Я знаю, что мало подчиниться приказу, в него нужно верить! Чувство обязанности соблюдать воинский устав может в бою дать осечку, а вот убежденность солдата в том, за что он борется, и доверие к командиру — это нечто большее, чем автоматическое выполнение приказа.
Ребята никогда не скрывали, что любят меня и верят мне. — Станек вдруг опустил глаза, словно устыдился Рабаса. — Может, они обманывали меня? Стоило потерять одного из них, как они утратили доверие ко мне? Кто именно? Калаш? Но ведь тот был рядом, когда это случилось. Все видел сам. Шульц? Шульца, мальчишку, я вытащил с ненавистной ему кухни. Теперь он чувствует себя настоящим солдатом и до сих пор благодарен мне за это.

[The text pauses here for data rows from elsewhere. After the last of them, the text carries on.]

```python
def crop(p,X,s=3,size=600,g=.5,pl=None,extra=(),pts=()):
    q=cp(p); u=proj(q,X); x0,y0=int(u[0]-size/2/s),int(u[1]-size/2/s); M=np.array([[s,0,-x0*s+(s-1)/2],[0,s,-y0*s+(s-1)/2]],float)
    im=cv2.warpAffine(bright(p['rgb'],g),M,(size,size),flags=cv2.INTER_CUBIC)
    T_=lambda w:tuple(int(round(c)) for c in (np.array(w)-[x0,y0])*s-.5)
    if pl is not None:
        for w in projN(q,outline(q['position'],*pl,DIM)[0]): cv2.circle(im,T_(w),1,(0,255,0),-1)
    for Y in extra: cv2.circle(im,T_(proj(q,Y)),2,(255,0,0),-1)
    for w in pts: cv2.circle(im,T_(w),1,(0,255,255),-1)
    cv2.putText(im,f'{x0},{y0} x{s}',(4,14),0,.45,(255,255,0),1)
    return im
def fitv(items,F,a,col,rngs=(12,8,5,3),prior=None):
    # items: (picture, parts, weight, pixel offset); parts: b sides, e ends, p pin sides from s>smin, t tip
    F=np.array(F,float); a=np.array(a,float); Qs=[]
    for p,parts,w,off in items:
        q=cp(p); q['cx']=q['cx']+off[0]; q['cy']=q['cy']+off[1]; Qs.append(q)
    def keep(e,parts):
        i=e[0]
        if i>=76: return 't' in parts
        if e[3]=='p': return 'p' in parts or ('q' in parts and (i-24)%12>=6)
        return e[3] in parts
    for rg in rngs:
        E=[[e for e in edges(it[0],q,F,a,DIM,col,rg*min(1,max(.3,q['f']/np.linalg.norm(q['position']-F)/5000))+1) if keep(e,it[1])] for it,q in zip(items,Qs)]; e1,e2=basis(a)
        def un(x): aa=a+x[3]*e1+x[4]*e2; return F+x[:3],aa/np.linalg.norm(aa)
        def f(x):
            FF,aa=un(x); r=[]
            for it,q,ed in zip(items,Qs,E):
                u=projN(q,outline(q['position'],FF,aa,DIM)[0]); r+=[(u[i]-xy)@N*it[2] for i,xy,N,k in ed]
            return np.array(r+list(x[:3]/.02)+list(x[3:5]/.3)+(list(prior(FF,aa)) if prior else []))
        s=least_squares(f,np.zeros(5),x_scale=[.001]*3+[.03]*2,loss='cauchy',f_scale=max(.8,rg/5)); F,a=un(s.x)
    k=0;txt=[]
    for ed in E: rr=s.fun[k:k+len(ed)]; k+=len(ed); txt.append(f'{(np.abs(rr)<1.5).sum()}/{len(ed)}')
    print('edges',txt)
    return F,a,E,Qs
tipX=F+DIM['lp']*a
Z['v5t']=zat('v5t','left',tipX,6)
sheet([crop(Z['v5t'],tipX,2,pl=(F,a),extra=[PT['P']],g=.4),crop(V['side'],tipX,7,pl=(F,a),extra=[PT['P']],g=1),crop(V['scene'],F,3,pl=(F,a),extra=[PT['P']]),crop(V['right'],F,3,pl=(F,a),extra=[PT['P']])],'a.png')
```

А сейчас?»
Станек смотрел на тусклое, без лучей, солнце. Оно напоминало ему полынное, мутно-коричневое солнце в Бузулуке, которое однажды скатилось в конец улицы прямо навстречу их маршировавшему подразделению. Солнце, казалось, призывало: не возвращайтесь в казармы! Идите со мной на запад! И сегодня оно говорило то же самое: идите! Идите вперед!
«В те дни, Карел, я сблизился со своими ребятами. Они требовали ввести их в бой, и я поддержал их желание. С точки зрения Лондона, беспрестанно повторявшего — ничего не предпринимайте, ждите, пока вас освободит Запад, — и считавшего соединение полковника Свободы символической воинской частью, это был бунт».